Probably the most enjoyable aspect, given that I’m going to be 69 years old next week, is being able to pass the baton onto the next generation and really help them get firmly grounded in sarcoma medicine, broadly defined, helping to build multidisciplinary teams, clinics and research platforms. Being able to see my personal ambitions for sarcoma programs going forward with the active recruitment and involvement of younger individuals. So the sense that the baton is being passed and feeling very positive about that happening and trying to facilitate it. That’s probably the very best part.

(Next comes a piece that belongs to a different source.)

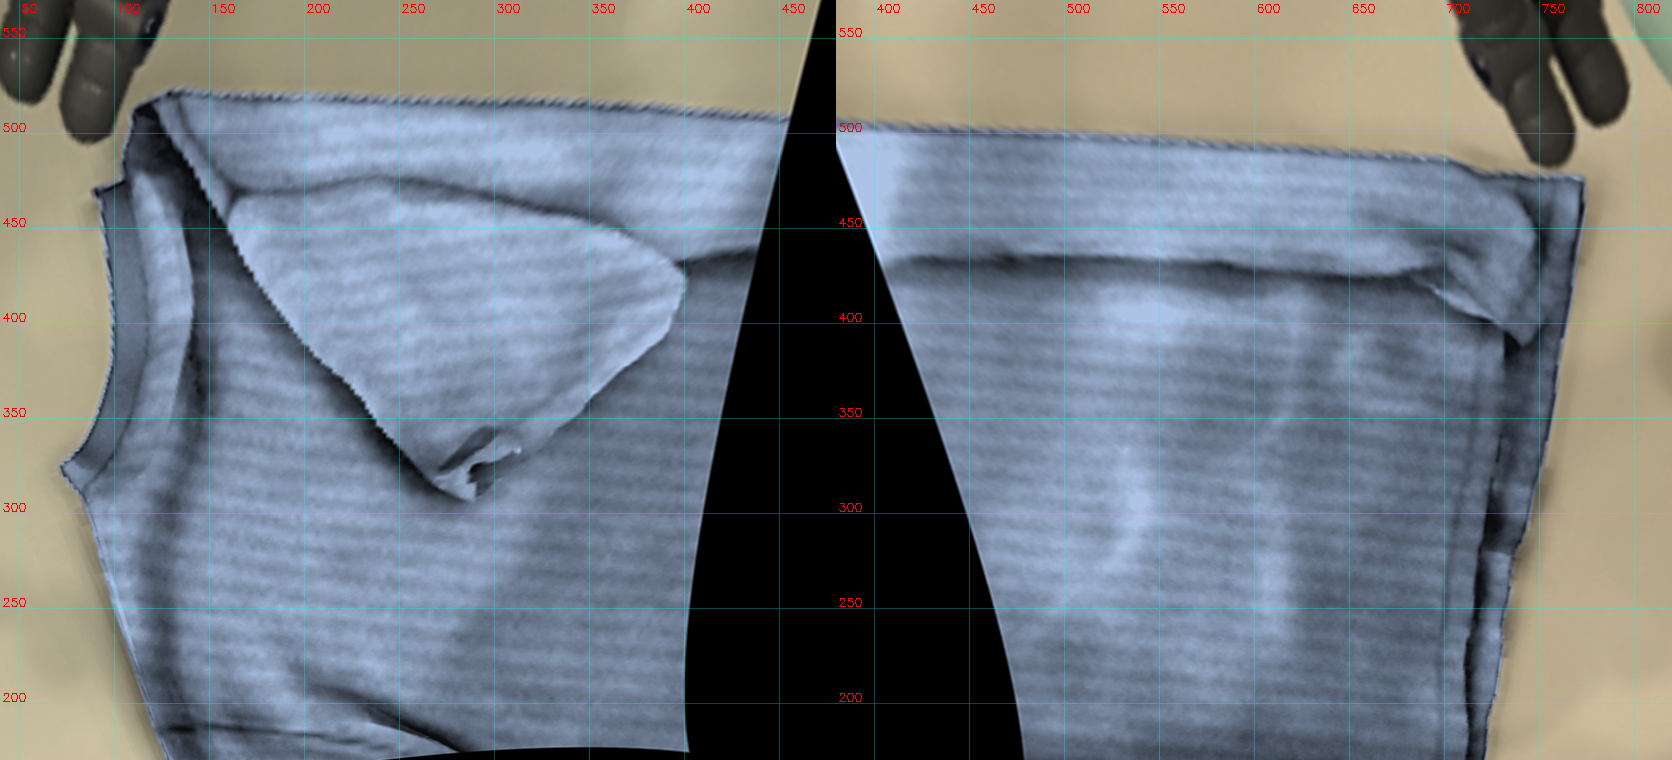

Earlier, when I was involved directly and with a much higher commitment to patient care, it was an opportunity to help people improve their lives through what we could deliver in our understanding and also it’s a very pleasurable part of what we did and still do. Our research programs are based on patient tissue acquisition. Describing what we’re trying to accomplish, seeing patients come to a quick understanding of that, and being so eager to participate and help us reach those goals, is also just extremely gratifying. One of the things that we routinely do, if the patient is interested, is to bring them to our research lab so they can meet the team that’s going to be working with the tissues that they’re donating. [This gives them a] better understanding of the questions that we’re trying to answer and is reinforcing for the people in the lab as well, as they get a chance to meet the people who are donating the tissue they’re going to be working with.

I remember a patient from Mexico who donated tissue and we were able to ultimately establish a sarcoma cell line from his tissues. He came and visited us in the lab after he had recovered from surgery, after the cells had started to propagate, and we were able to sit him down in front of a microscope and he could see his own cells moving around in culture. ... To him it was just fascinating, and to us it was the height of gratifying to see someone be able to connect those dots in such a dramatic way. Very moving.

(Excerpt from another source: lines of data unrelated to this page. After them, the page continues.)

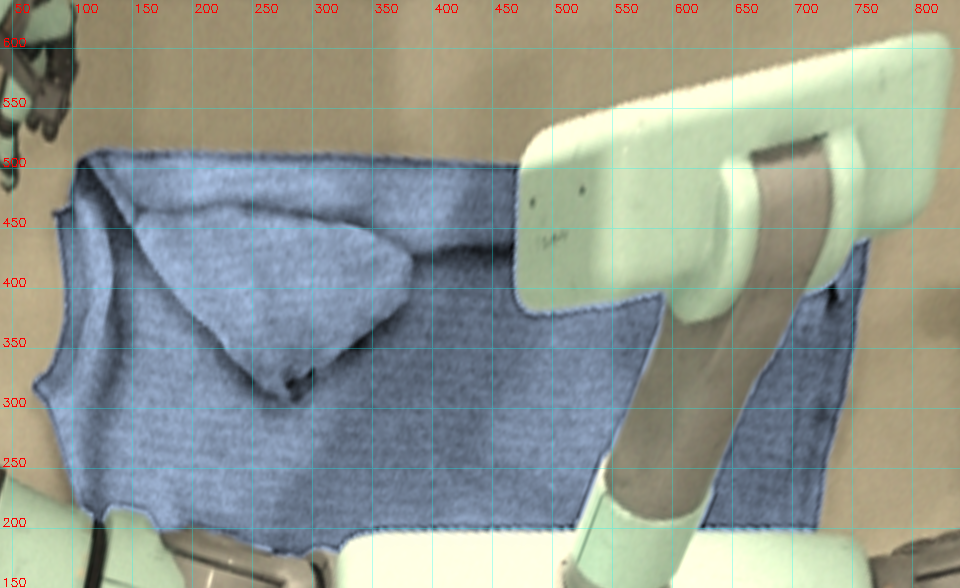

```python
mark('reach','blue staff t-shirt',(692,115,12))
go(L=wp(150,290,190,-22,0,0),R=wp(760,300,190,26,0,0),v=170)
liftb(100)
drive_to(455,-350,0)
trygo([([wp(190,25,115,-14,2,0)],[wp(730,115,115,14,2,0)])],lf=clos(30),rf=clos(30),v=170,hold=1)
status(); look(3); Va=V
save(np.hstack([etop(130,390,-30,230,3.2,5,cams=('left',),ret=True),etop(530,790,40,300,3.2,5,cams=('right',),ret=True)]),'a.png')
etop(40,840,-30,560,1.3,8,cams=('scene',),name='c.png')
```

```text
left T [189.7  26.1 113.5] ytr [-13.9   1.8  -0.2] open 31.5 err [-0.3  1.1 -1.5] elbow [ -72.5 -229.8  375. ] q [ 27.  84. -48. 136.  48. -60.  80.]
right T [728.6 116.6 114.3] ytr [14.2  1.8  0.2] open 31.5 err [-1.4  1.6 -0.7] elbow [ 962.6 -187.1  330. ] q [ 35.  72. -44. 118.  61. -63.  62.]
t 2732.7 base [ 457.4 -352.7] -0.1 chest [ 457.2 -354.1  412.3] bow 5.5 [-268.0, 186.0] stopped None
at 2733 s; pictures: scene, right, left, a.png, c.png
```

One other thing that I would mention that I find really gratifying, that people may not know about me, I have chronic lymphocytic leukemia. [I have] gone through a clinical trial and will be on a targeted therapeutic for the rest of my life. My situation is such as I will probably never go into remission but I’m living in balance with the disease. So I get a lot of personal gratification from being able to talk from a personal perspective with my patients about issues such as clinical trials, what it feels like to have cancer fatigue -- which I experience on a daily basis -- confronting your own mortality, those are also very gratifying in their own ways.

And another very gratifying part of what I do is, I have 5 children, one of whom is a second-year medical student here at Ohio State and one is an undergraduate at Ohio State and is applying for medical school here as well. Two daughters, they both are very, very close with each other. It’s a wonderful experience, just as it’s wonderful being able to talk to patients directly about cancer fatigue in clinical trials, it’s also wonderful to have children who are interested in careers in academic medicine and talking with them about how that can best be accomplished. Helping them write research reports and things of that sort also has tremendous validation and meaning to me. ... Again, it’s the next generation coming up. I think we are all going to be very well-served by such talented youngsters as they mature into academic physicians.

What might most people be surprised to learn about your job? 

Probably the amount of time that is spent in necessary, but not particularly useful, meetings. There’s a lot of it. These are not things that you can avoid but they are not particularly interesting or gratifying compared to some of the other possibilities we just discussed. ...

This morning I got up at 4:45 to go to an early morning meeting. It was 12 degrees outside when I left my home.

Wow! What time do you go to bed? 

Usually I’m something of an insomniac, maybe that’s something that a lot of people might not be aware of. But I’ve been living on about 4 hours of sleep ever since the middle of high school.

How do you survive?!

That’s a good question.

What’s the most challenging part of your job?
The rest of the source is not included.